The Morning Report
Subscribe now. Get smarter tomorrow.
The teachers union argues that San Diego Unified has $66 million that it could use immediately to cancel layoffs for hundreds of school employees. But the school district says if it tapped the money, it would only end up deeper in the hole for next year and the year after.
The $66 million comes from two lines in the San Diego Unified budget summary: one that lists $57 million in “unextended balances/set aside” and another $9 million in surplus money for this year. That money is on top of the reserve funds that it sets aside for emergencies.
Chief Financial Officer Ron Little says the funds are nothing new. The $57 million includes a onetime funding bump of $30 million that was deferred by the state — and San Diego Unified has yet to receive it — along with an infusion of federal money that has already been counted in the budget.
“If we were to use that money to pay for salaries, we’d have to find $57 million of reductions somewhere else. Which we don’t have!” Little said.

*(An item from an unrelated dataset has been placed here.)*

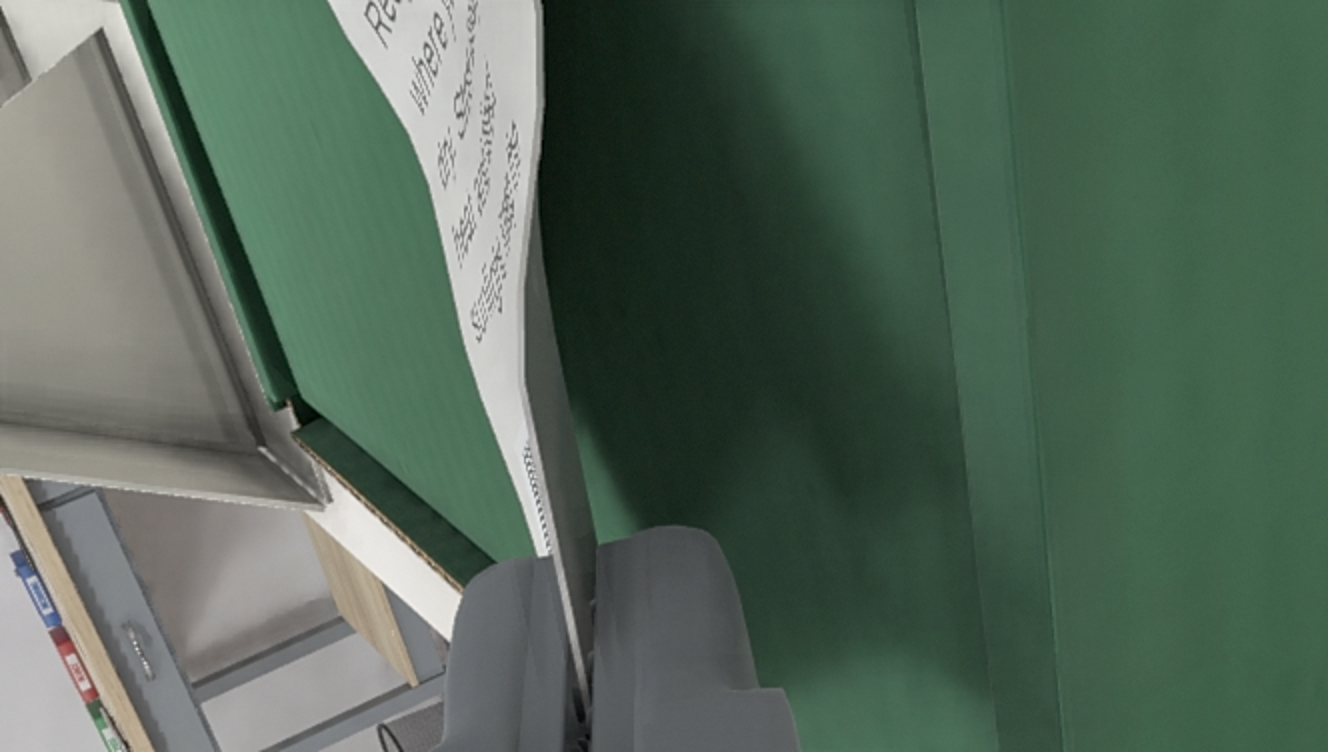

Little added that the other $9 million is already threatened by an estimated $8 million to $10 million in added financial risks that weren’t counted in budget plans.

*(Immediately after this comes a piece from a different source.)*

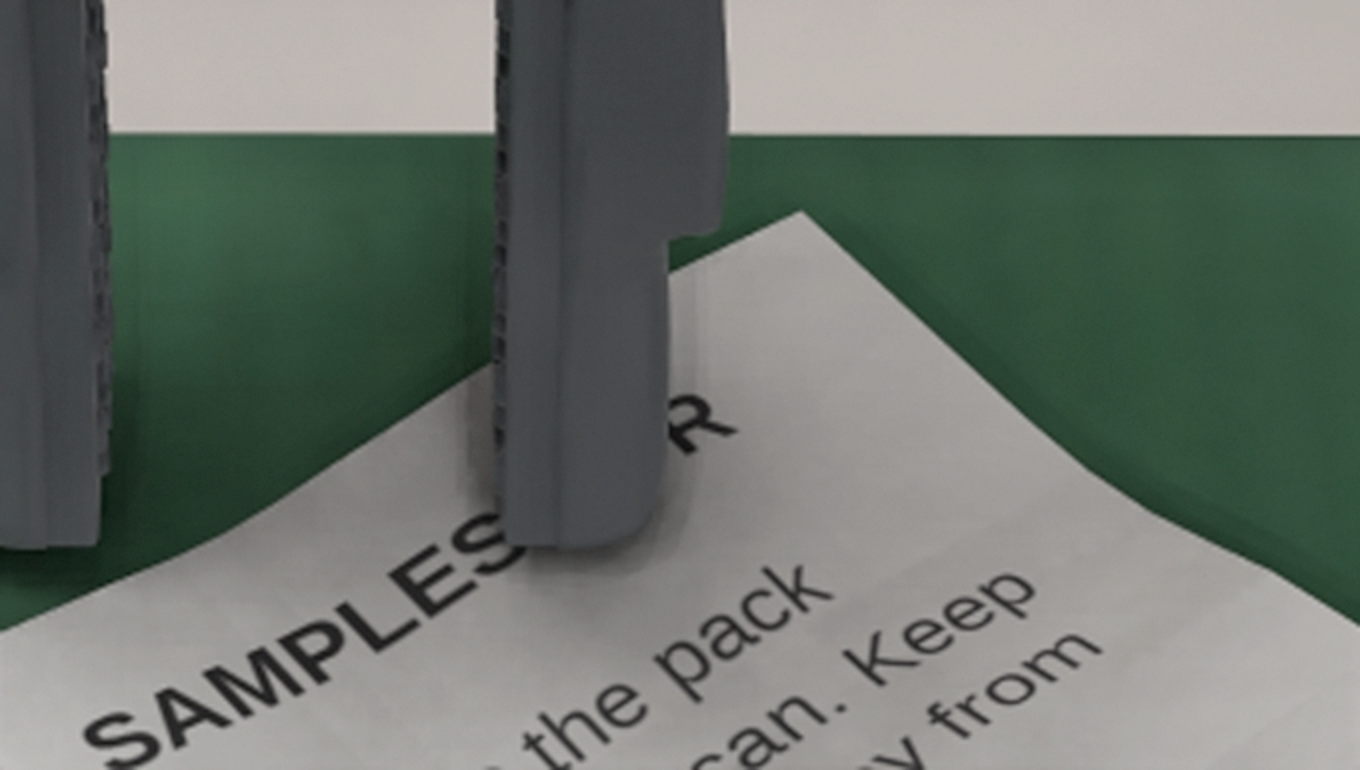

Craig Leedham, executive director of the teachers union, derided it as a disingenuous way of hiding funds. “Set asides” are no different than extra reserves, Leedham said, and this is the time to use extra reserves. The San Diego Education Association website put it even more bluntly:
No one is suggesting that the Board dip into its reserves in a manner that would imperil the financial health or viability of the District. But sitting atop reserve funds that are literally quadruple the amount required by law and then issuing more than 1,300 layoffs is just flat out reckless.
Based on today’s testimony, it is clear that Ron Little and his finance department are either grossly inept or grossly dishonest. Either way, it’s just gross.

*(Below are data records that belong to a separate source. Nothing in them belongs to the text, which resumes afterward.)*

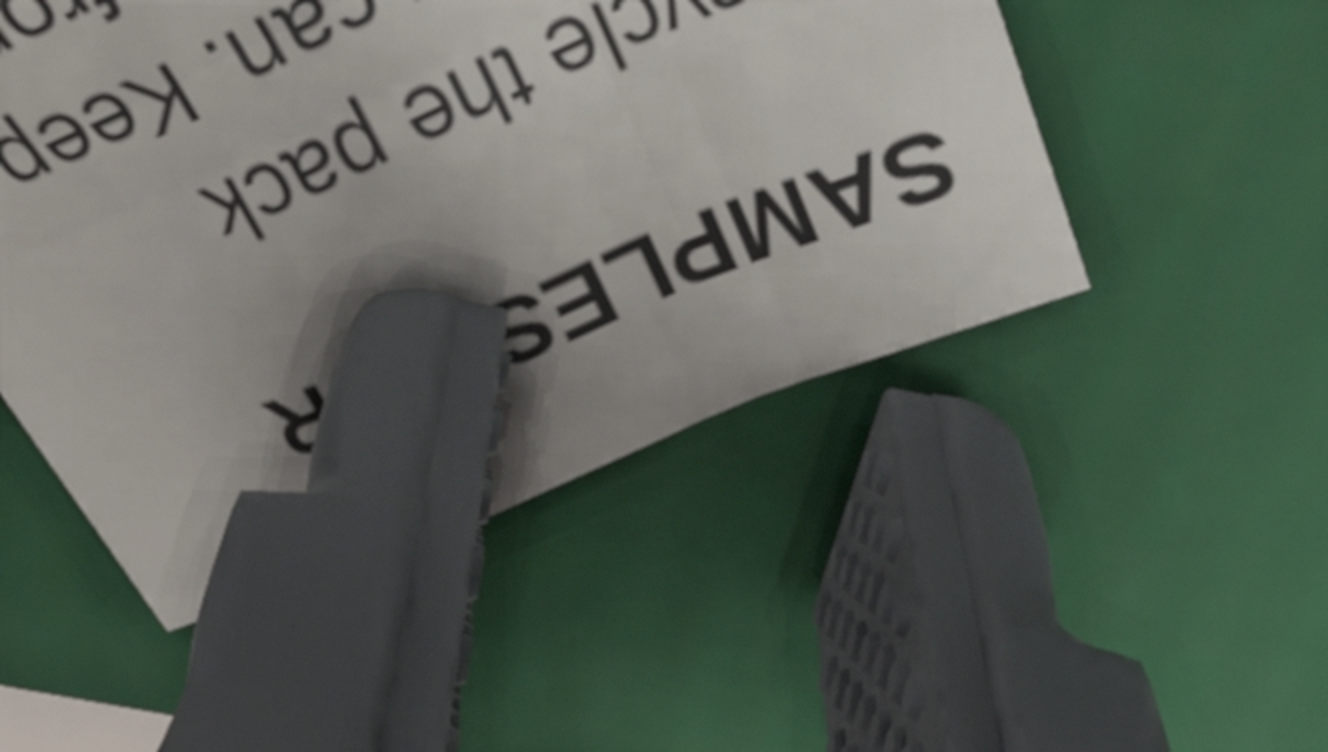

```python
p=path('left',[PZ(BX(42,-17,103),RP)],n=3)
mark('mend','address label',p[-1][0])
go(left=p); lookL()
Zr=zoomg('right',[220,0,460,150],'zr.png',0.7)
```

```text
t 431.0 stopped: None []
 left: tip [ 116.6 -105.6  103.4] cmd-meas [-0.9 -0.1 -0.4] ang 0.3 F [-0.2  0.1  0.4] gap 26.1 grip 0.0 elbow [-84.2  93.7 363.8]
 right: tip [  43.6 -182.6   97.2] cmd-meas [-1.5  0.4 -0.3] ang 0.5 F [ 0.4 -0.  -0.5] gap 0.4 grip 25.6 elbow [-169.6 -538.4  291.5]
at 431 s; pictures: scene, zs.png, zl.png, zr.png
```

School board member Scott Barnett complained that the teachers union was giving false hope and sowing confusion among workers now wondering if their jobs can be spared. If San Diego Unified used that money to roll back layoffs, “we’d dig a bigger hole in the following year,” Barnett said.
I’ll be honest: I’m not sure who has it right in this debate. I’m still trying to understand what would happen if this money were used and why. Little plans to release a written analysis today. I’m hoping to get an outside expert to check it out. I’ll update the blog when I do.